Dáil debates

Wednesday, 13 December 2006

Social Welfare Bill 2006: Committee and Remaining Stages

 

5:00 pm

Photo of Willie PenroseWillie Penrose (Westmeath, Labour)

The Department has some of the best officials in the public service. We have paid tribute to them previously and I pay tribute to them again. We get a great service from them. There is greater ingenuity in his Department in terms of seeing issues from a different perspective than in many others. The Department officials would see the benefit of this move.

Often the waiver schemes applicable to two persons living within a quarter of a mile of each other are different because they are administered by different local authorities.
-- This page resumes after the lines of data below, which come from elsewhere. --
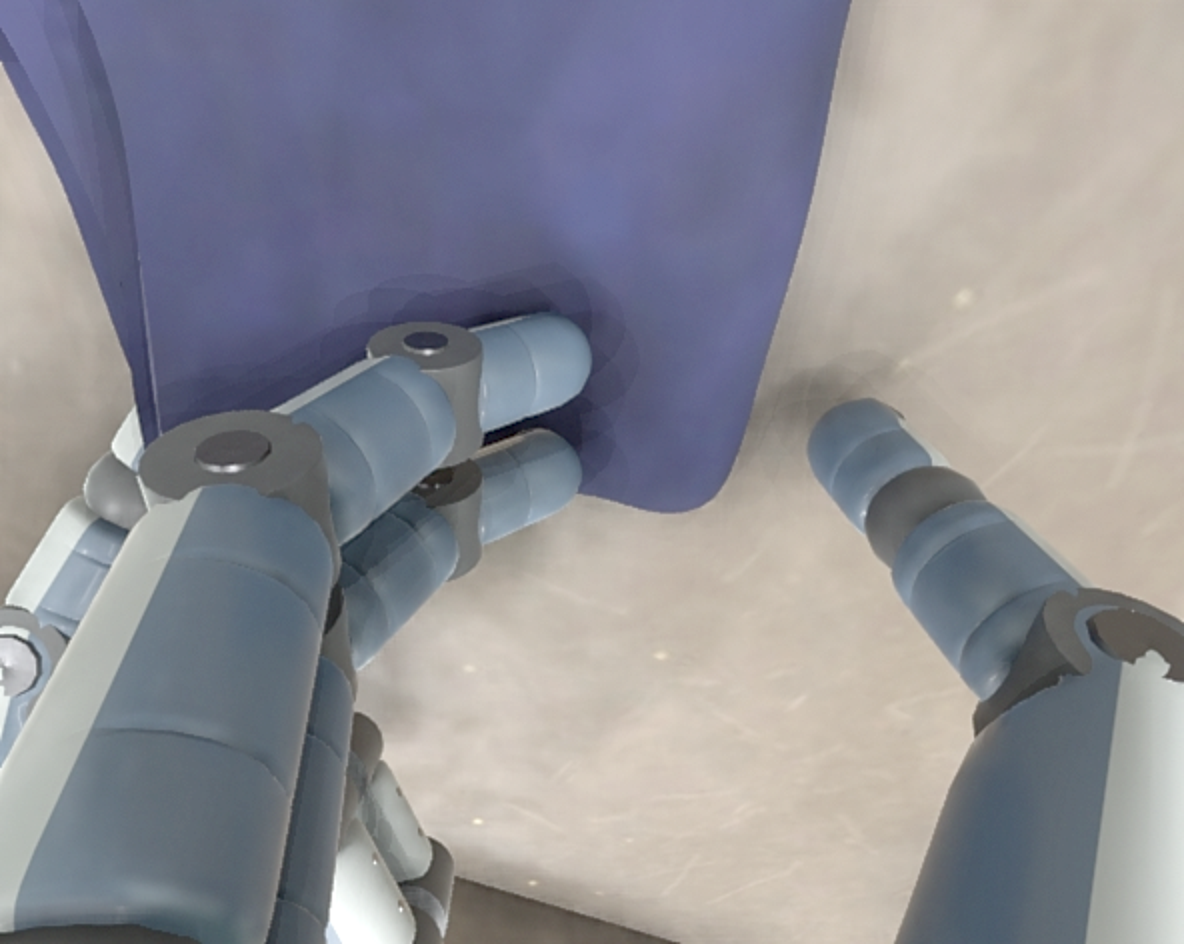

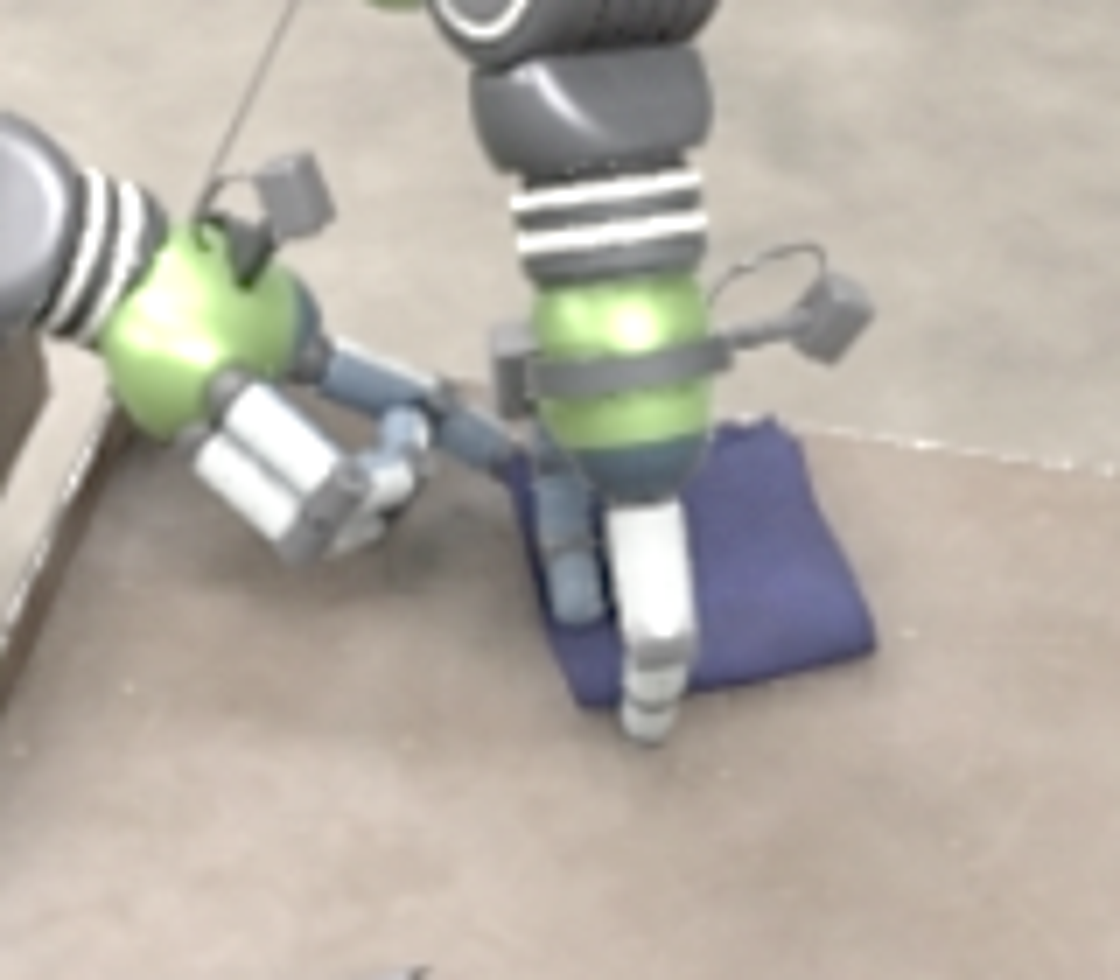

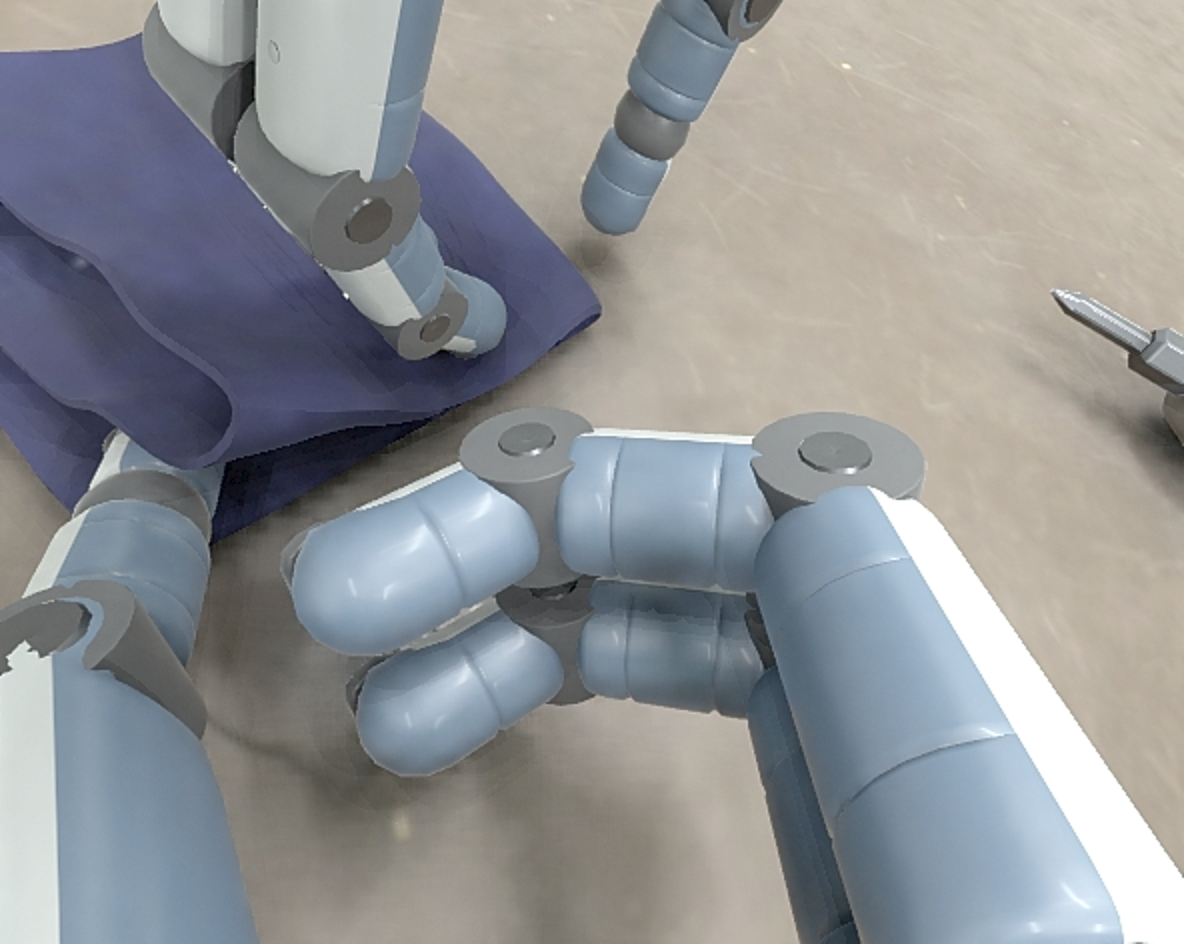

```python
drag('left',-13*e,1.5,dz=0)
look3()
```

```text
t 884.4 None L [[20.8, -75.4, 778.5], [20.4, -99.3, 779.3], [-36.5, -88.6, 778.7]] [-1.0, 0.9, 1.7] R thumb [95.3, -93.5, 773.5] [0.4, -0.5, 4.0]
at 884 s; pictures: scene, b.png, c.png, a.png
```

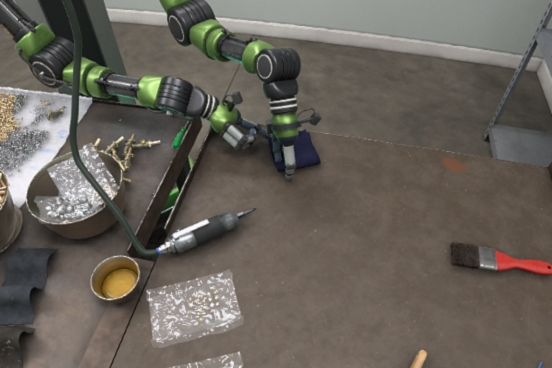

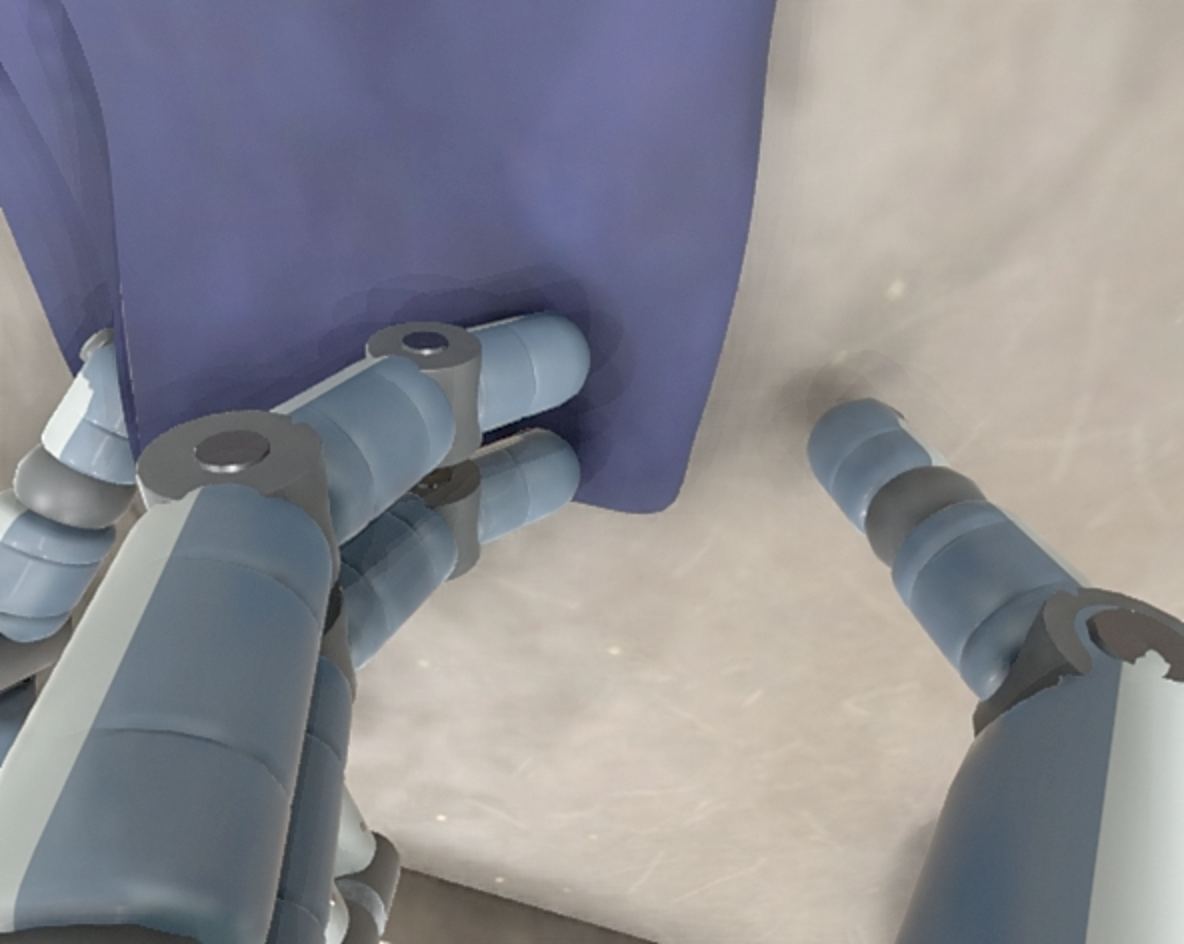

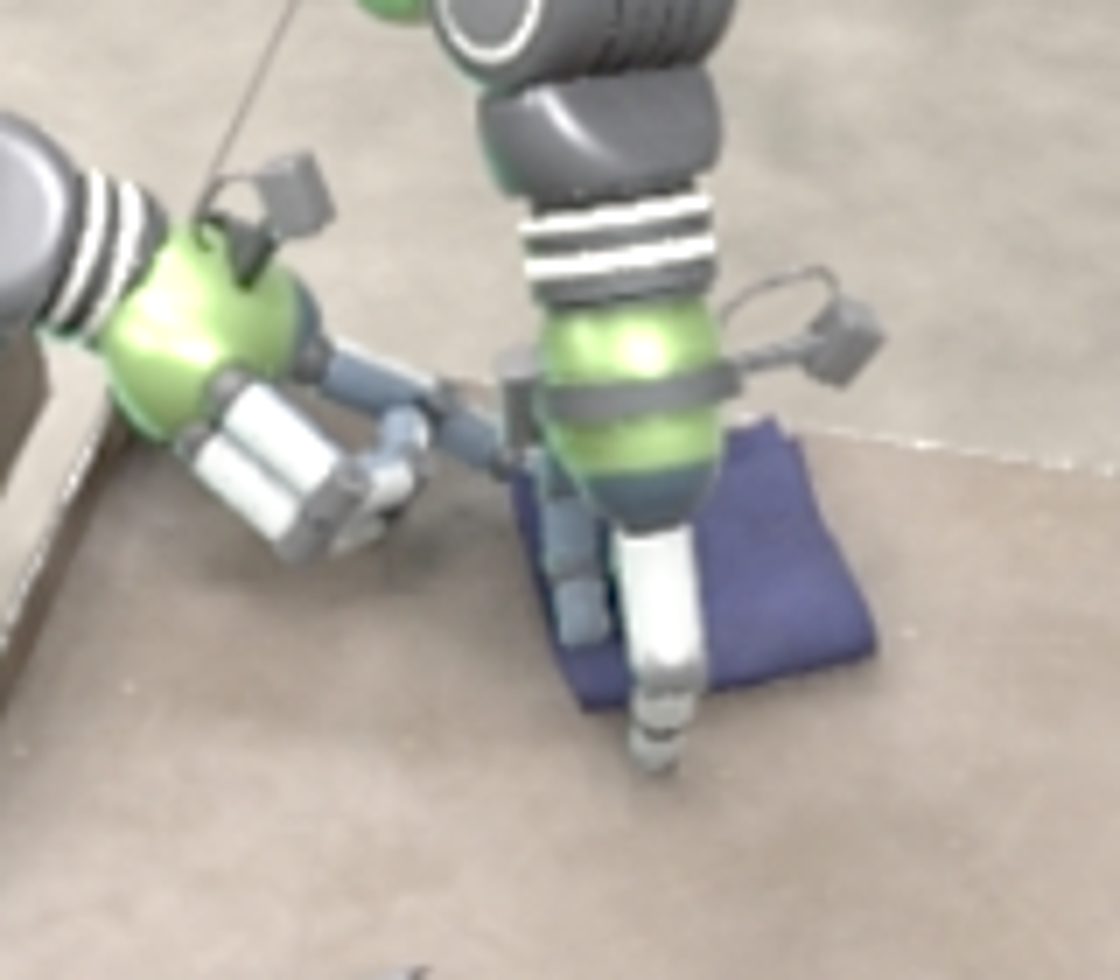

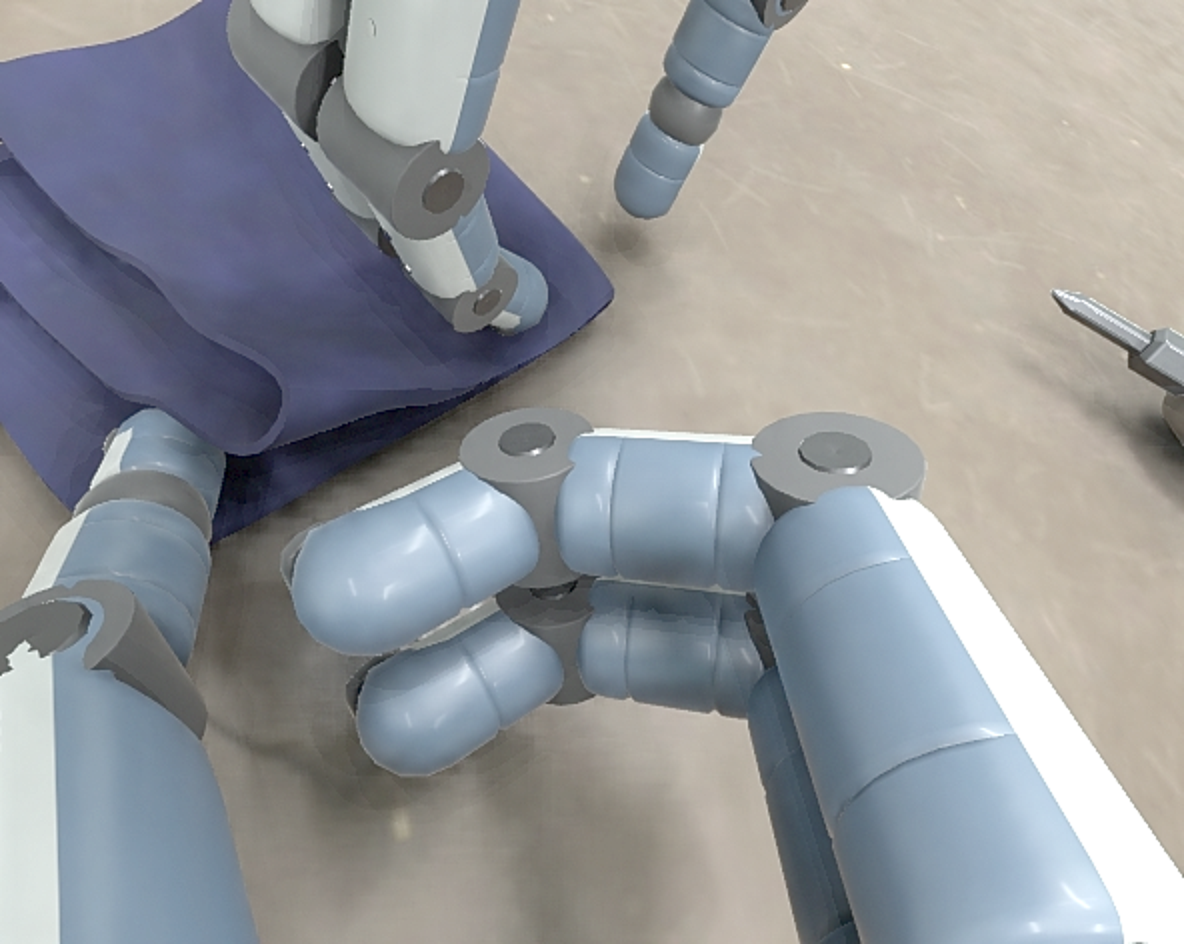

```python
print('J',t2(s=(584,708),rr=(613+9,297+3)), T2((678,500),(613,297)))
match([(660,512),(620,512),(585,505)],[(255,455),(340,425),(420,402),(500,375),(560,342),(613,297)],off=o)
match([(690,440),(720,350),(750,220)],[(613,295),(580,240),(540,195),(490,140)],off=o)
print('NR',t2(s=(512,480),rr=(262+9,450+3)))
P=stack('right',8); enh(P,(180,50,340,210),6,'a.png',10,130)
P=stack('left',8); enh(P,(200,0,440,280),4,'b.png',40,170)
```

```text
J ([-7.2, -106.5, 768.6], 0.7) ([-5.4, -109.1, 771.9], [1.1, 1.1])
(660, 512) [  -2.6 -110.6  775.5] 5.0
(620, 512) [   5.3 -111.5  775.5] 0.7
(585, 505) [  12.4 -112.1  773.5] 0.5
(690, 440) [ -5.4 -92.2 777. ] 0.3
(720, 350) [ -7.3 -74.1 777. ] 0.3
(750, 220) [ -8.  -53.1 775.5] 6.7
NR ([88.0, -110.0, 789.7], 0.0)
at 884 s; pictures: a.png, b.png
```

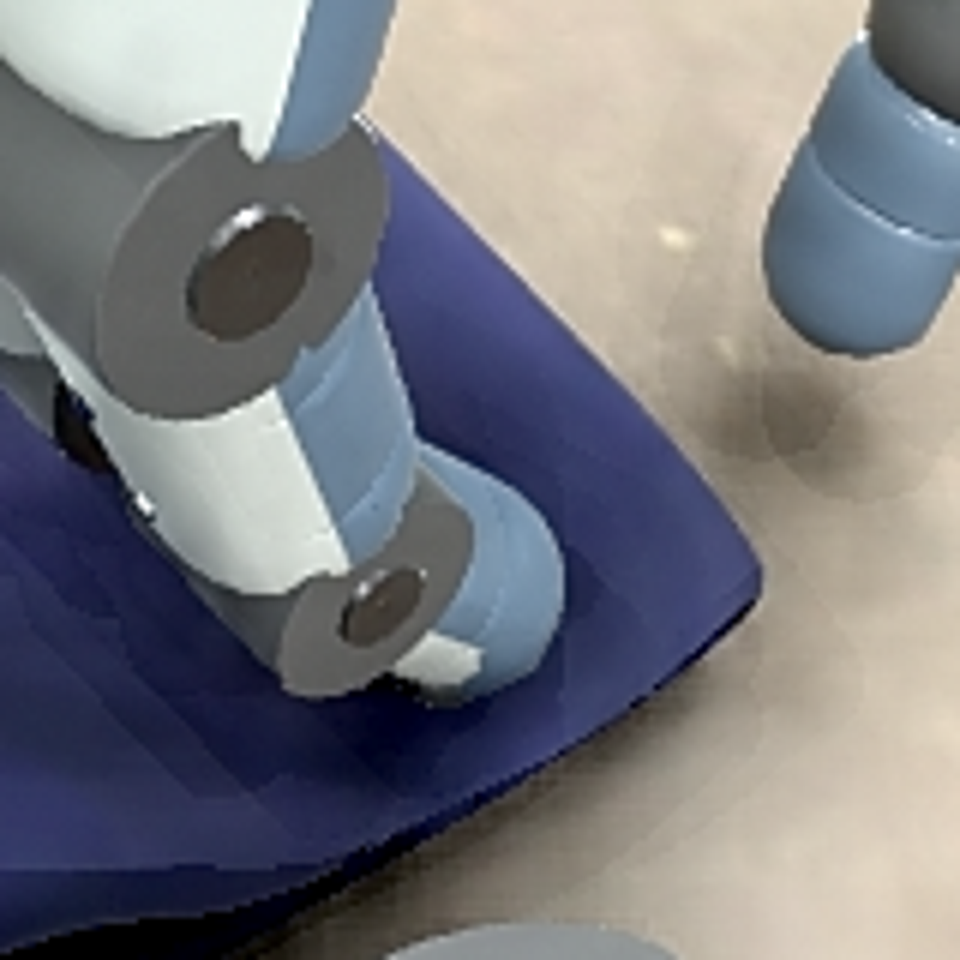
Some local authorities provide a waiver system and some do not, while others provide a tag system where a person is entitled to a number of free bin tags.

The Department is probably one of the best innovators in the administration of schemes. I suppose the Department administers hundreds of schemes, far more than any other Department. I realise the Minister would say that his officials are loaded down with consolidating Social Welfare Acts, to which we add every year, and with matters such as the Citizens Information Bill. It takes the Department a long time to get to the bottom of all that work. The Department's officials should be paid additional moneys for all the work they do in what is one of the more difficult areas because every day we find an issue, land it on their desk and ask them to use their discretion to deal with it as best they can.

Someone must tackle this issue eventually. If I recall correctly the presentation made at the Joint Committee on Social and Family Affairs, officials from the Department of the Environment, Heritage and Local Government met officials from the Department of Social and Family Affairs. The officials from the Department of the Environment, Heritage and Local Government stated that it is up to each local authority to administer the system. That is no use. If pensioners are not gaining the benefit of a waiver, some of the few bob the Minister passes on to them is being subsumed back into the system while their neighbours across a local authority boundary a couple of hundred yards away, or on the far side of the road, may be eligible for a waiver. What is important is the uniformity of the principle of a waiver system which takes cognisance of people's income, particularly those who are dependent on social welfare to meet their basic necessities of life.

The Minister and his Department work extremely hard in that area, but it is not beyond the officials' ingenuity to draw up a solution. Obviously, it would involve a little joined up thinking between the Minister's Department and the Department of the Environment, Heritage and Local Government, and the representative managers' association representing the local authorities.

We, in County Westmeath, have a fairly good waiver system where those eligible get a number of free bin tags. The tag achieves another objective because the more one recycles, the less refuse one must put out for collection. If one is good at recycling, the tags might be almost sufficient to cover the year's collection. There is an in-built incentive to act properly, taking cognisance of the environmental concern to reduce, reuse and recycle, and to achieve a national environmental objective.

This is an important amendment and Deputy Stanton must be saluted for tabling it. I support the idea in principle. While I acknowledge it cannot happen overnight, perhaps it is a matter the Minister could examine. The Minister is giving social welfare recipients what he hopes is enough for them to get by from week to week, but if they must address a cost such as this, it eats into their level of disposable income.